Although periapical radiolucencies of inflammatory origin (PRIOs) [6] are the most frequent lesions that present in dentistry there are many other lesions that should be considered first. The text will follow the flowchart in Fig. 1 by first addressing those lesions likely of systemic origin.
Multiple lesions within the jaw bones
Figure 1 begins at the very top with multiple discrete lesions. Such lesions are generally underpinned by a systemic disease process, and thus caution the primary care dentist, particularly those in general or family dentistry’ that the treatment they deliver will be limited in scope and that the patient may need to be considered for referral to an appropriate specialist. Osteoporosis is generally osteolytic, and therefore, the jaws present radiologically more translucent. Although the OSTEODENT index predicts probability of a hip fracture caused by osteoporosis derived in part from a panoramic radiograph prospective trials are needed to confirm this finding and to determine its practicability in clinical dental practice [7].
Lesions may create changes in the jaws from outside or within the jaws. Scleroderma is an important example of the former resulting in the disappearance of the normal anatomical elements of the mandible, such the condylar and coronoid processes, angles, and parts of the ramus (Fig. 2a) [2]. Although most other changes are radiolucencies, the malignant transformation in the polyposis coli of Gardner’s syndrome may be preceded by multiple osteomas in the jaws and other facial bones (Fig. 2b, c) [5].

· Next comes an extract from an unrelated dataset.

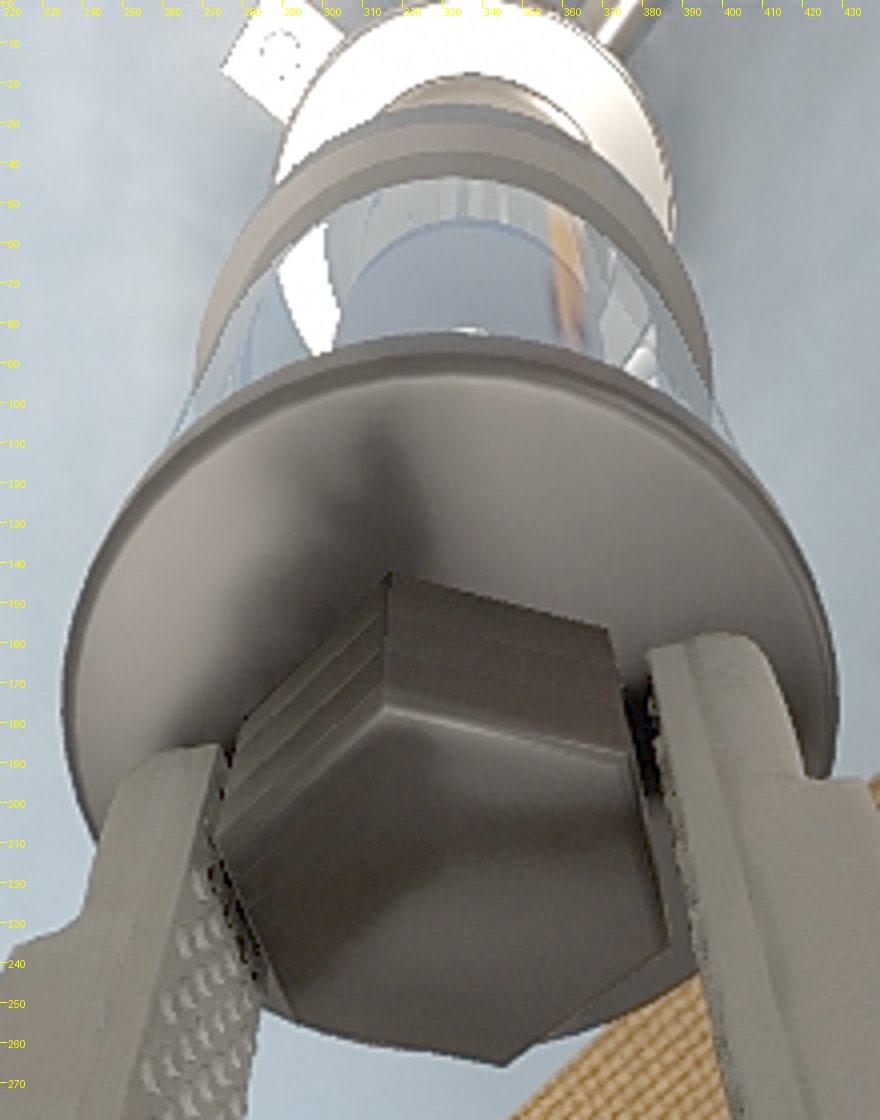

Multiple radiolucencies particularly in the young may prompt consideration of cherubism (Fig. 3a) and multiple keratocystic odontogenic cysts (KCOT; also called ‘odontogenic keratocysts’), suggestive of nevoid basal cell carcinoma syndrome (NBCCS; formerly called ‘Gorlin–Goltz syndrome’) (Fig. 3b–d) [8, 9]. This syndrome requires multi-disciplinary management, embracing many dental and medical specialties. Another cause is cherubism (Fig. 3a) [10]. Although the cherubism proband classically presents with bilateral and bimaxillary multilocular radiolucencies mainly in the posterior sextants, other family members of the proband upon investigation frequently present with atypical lesions, such as radiolucencies in the midline of the mandible [6]. The lesions in cherubism can cause ocular and respiratory problems, generally in the early stages. The latter is due to obstruction of the airway resulting from a backward displacement of the tongue or to an obstruction of the nasal passages. Lymphadenopathy may also occur in the early stages [10].

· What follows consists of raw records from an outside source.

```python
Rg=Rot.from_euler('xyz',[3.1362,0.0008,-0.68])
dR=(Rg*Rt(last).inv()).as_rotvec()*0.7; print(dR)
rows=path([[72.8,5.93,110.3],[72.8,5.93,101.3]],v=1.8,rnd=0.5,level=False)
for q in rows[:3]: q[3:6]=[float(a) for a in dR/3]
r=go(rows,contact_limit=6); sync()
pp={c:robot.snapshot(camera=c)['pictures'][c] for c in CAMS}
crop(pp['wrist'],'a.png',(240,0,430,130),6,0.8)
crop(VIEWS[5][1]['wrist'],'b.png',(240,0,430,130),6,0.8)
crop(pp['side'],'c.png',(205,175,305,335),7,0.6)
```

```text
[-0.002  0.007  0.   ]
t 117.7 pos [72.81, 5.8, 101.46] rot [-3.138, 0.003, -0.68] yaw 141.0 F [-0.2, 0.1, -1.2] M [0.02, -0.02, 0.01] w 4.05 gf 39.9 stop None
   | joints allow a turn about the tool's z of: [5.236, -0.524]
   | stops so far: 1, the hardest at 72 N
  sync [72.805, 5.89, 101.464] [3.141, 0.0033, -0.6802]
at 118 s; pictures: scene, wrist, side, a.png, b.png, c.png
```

The degree of marginal definition or ‘zone of transition’ (as frequently called by medical radiologists) is the most important feature of a lesion presenting on CR. A lesion on a CR with a zone of transition 1 mm or less will appear well-defined, whereas as those greater will appear poorly defined (Fig. 4a) [11]. The latter presentation prompts consideration of a malignant or an infected lesion; the distinction is often provisionally made with regard to the lesion’s clinical presentation. A radiopaque lesion with a poorly defined margin on CR could be fibrous dysplasia (Fig. 4a) or sclerosing osteomyelitis (Fig. 6b). In those cases affecting the body of the mandible, the outline of the mandibular canal is enhanced by either lesion. This enhancement is due to the investment of the mandibular canal by dysplastic bone or osteosclerosis, respectively [11].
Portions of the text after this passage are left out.